Here's my diagram. The top drawing shows how the memory is organized now. Notice that the D0-D7 lines are split up evenly between the two chips. This is how they combine the two smaller chips into one big 'chip'.
The bottom diagram shows an example (using a different chip than I mentioned above) of how I could integrate a larger memory chip utilizing all 8 bits at once into something much larger.



So, that's about it so far. I'm starting work in Fritzing, going to have to add my own components in and such, and I'm still researching memory options. I'll post some WIP schematics soon!

Votrax Type 'n Talk


Well, I have decided that I'm going to be building a Votrax Type 'n Talk from scratch. Well, aside from the Votrax SC-01 chip, that is.

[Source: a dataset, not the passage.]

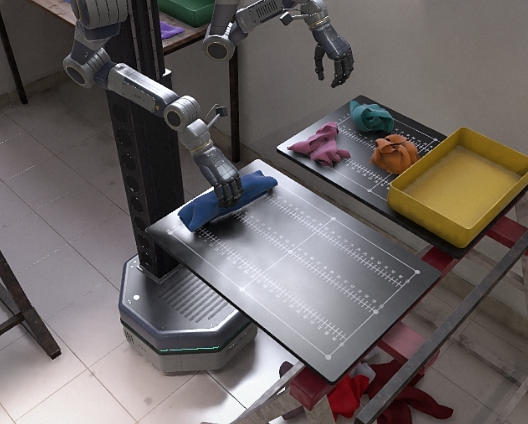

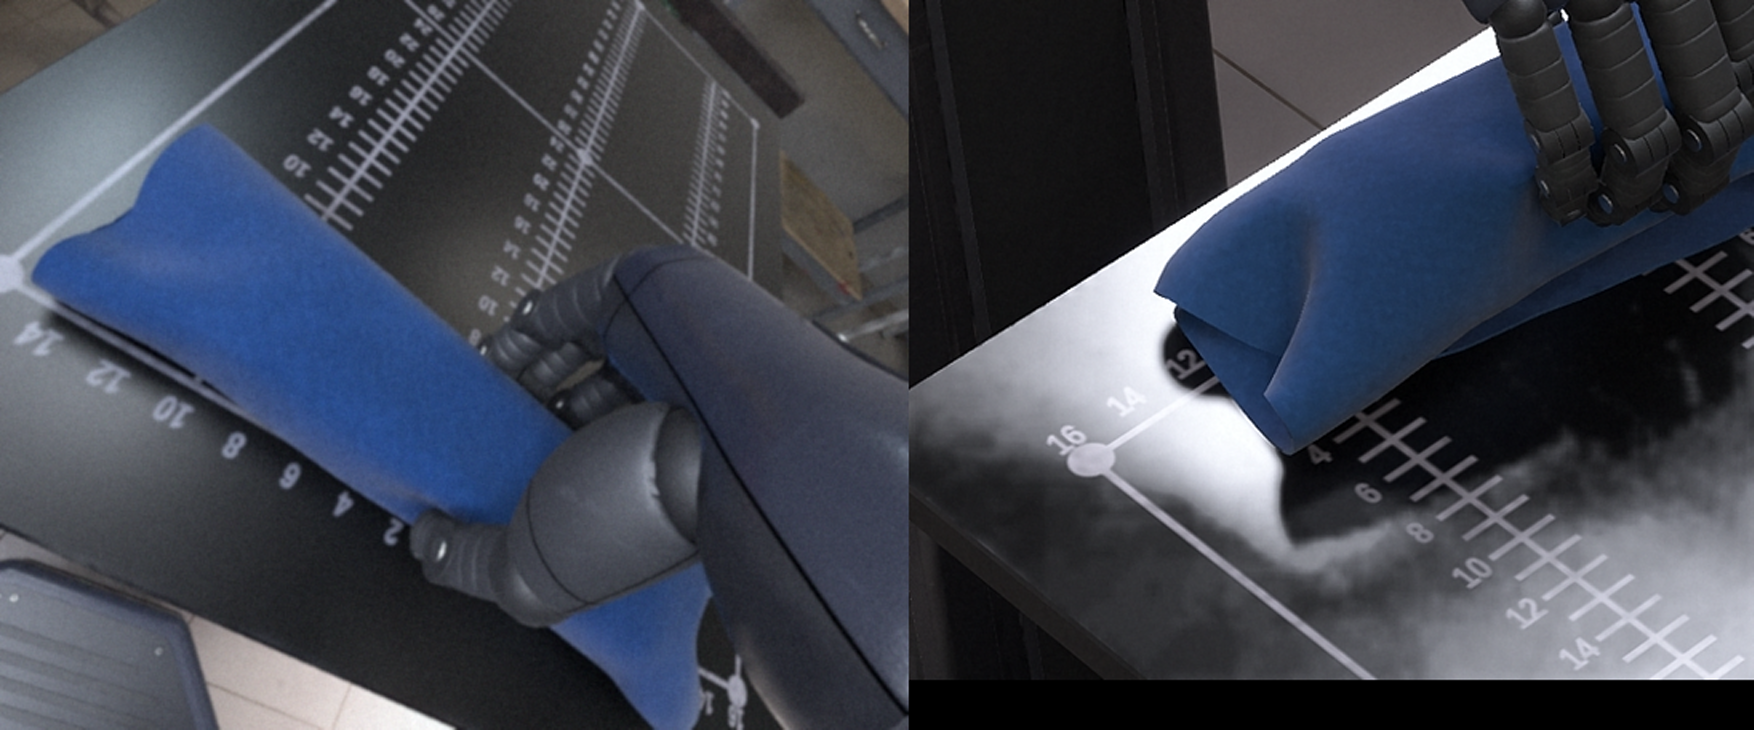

I used to play with one of these a long time ago; my dad bought one and I would play with it at an old IBM computer, sending it text and making it say things. They're fun boxes, and they are (relatively) good at reproducing speech. They were made by a company called Votrax, which was a division of Federal Screw Works, in Detroit, MI. There's a lot more on their history on Wikipedia, so if you'd like to learn more about the company and the various products they produced, as well as how their voice synthesis works, check out that article.

The synthesizer is a basic design, uses a simple Motorola 6802 CPU with a 4K ROM and 8192 Bits of memory.
A really awesome guy has taken several Votrax products and de-potted the ROM/CPU, dumped out the ROM and completely traced out the schematic on the board. His website is here: http://www.kevtris.org/Projects/votraxtnt/index.html

Basically, my project is to take the schematic, and build a smaller, more modern version of the Type 'n Talk. Mine will have the same volume/frequency knobs, the same ROM, will operate the same way, with some improvements. Particularly, the updated version I'm building will have a USB port instead of a DB-25 serial, will do away with the baud rate switches (not necessary if I'm handling that internally) and will have a better power supply. Also, it'll have a smaller box, and more speaker outputs.
The difficult part is that the ROM has code in it that takes incoming ASCII text, interprets words into phoneme data, and feeds that into the SC-01 chip. The SC-01 is the actual Votrax chip that generates the speech from phonemes.


SO. I have the schematic, a list of parts, an SC-01, time, and the internet. LETS DO THIS.